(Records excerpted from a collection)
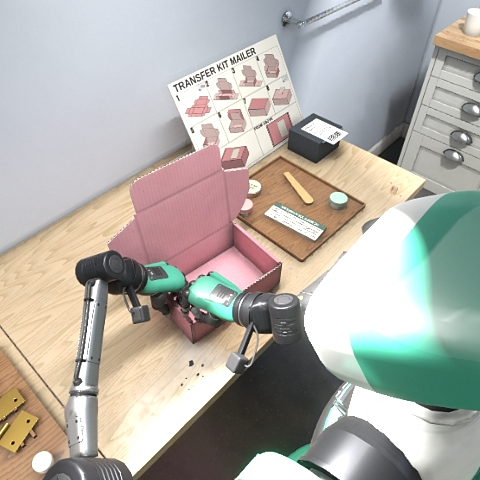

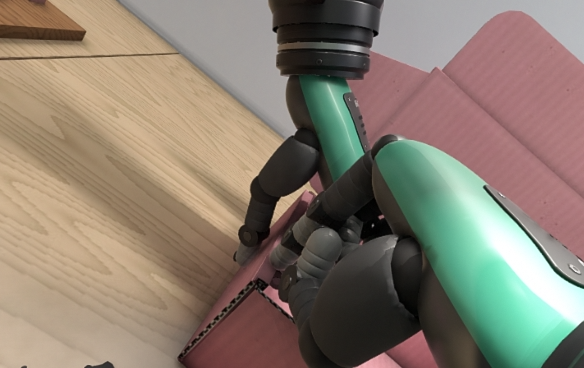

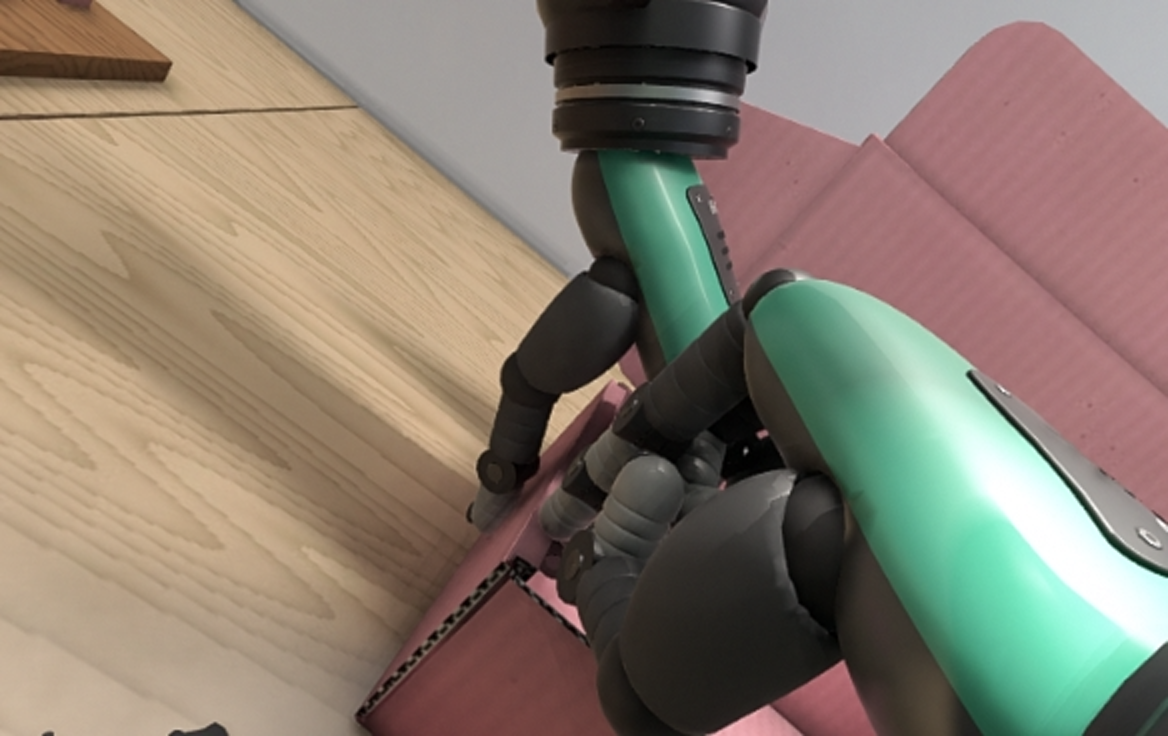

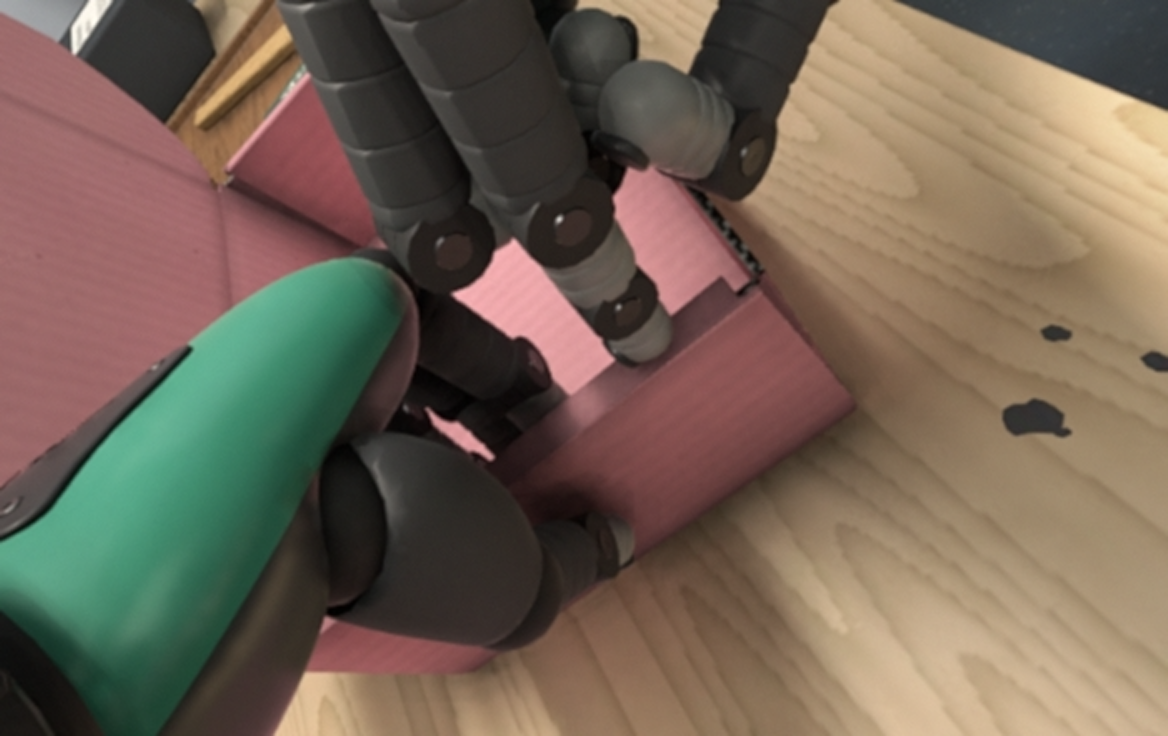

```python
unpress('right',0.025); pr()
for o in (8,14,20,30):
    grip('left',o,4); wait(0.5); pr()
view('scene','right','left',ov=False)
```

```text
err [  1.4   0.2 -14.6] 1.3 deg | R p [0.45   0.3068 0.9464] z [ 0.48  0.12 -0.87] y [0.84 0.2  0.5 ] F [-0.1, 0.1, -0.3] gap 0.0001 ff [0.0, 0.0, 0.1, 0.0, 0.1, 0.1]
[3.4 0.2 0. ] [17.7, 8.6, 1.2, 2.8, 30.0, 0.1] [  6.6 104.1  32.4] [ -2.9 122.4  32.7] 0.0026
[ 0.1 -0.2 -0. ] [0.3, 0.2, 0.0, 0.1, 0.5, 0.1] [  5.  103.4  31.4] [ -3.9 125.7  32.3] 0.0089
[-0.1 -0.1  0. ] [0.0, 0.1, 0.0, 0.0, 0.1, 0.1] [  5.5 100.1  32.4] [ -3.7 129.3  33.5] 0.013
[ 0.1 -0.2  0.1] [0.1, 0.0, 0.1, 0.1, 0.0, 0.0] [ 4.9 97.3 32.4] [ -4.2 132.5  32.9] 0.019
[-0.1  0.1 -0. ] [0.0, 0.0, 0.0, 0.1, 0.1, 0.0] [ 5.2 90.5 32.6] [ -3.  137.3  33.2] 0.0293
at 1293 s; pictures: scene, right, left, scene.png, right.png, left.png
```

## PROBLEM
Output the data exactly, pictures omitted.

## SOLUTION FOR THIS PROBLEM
```python
unpress('right',0.025); pr()
for o in (8,14,20,30):
    grip('left',o,4); wait(0.5); pr()
view('scene','right','left',ov=False)
```

```text
err [  1.4   0.2 -14.6] 1.3 deg | R p [0.45   0.3068 0.9464] z [ 0.48  0.12 -0.87] y [0.84 0.2  0.5 ] F [-0.1, 0.1, -0.3] gap 0.0001 ff [0.0, 0.0, 0.1, 0.0, 0.1, 0.1]
[3.4 0.2 0. ] [17.7, 8.6, 1.2, 2.8, 30.0, 0.1] [  6.6 104.1  32.4] [ -2.9 122.4  32.7] 0.0026
[ 0.1 -0.2 -0. ] [0.3, 0.2, 0.0, 0.1, 0.5, 0.1] [  5.  103.4  31.4] [ -3.9 125.7  32.3] 0.0089
[-0.1 -0.1  0. ] [0.0, 0.1, 0.0, 0.0, 0.1, 0.1] [  5.5 100.1  32.4] [ -3.7 129.3  33.5] 0.013
[ 0.1 -0.2  0.1] [0.1, 0.0, 0.1, 0.1, 0.0, 0.0] [ 4.9 97.3 32.4] [ -4.2 132.5  32.9] 0.019
[-0.1  0.1 -0. ] [0.0, 0.0, 0.0, 0.1, 0.1, 0.0] [ 5.2 90.5 32.6] [ -3.  137.3  33.2] 0.0293
at 1293 s; pictures: scene, right, left, scene.png, right.png, left.png
```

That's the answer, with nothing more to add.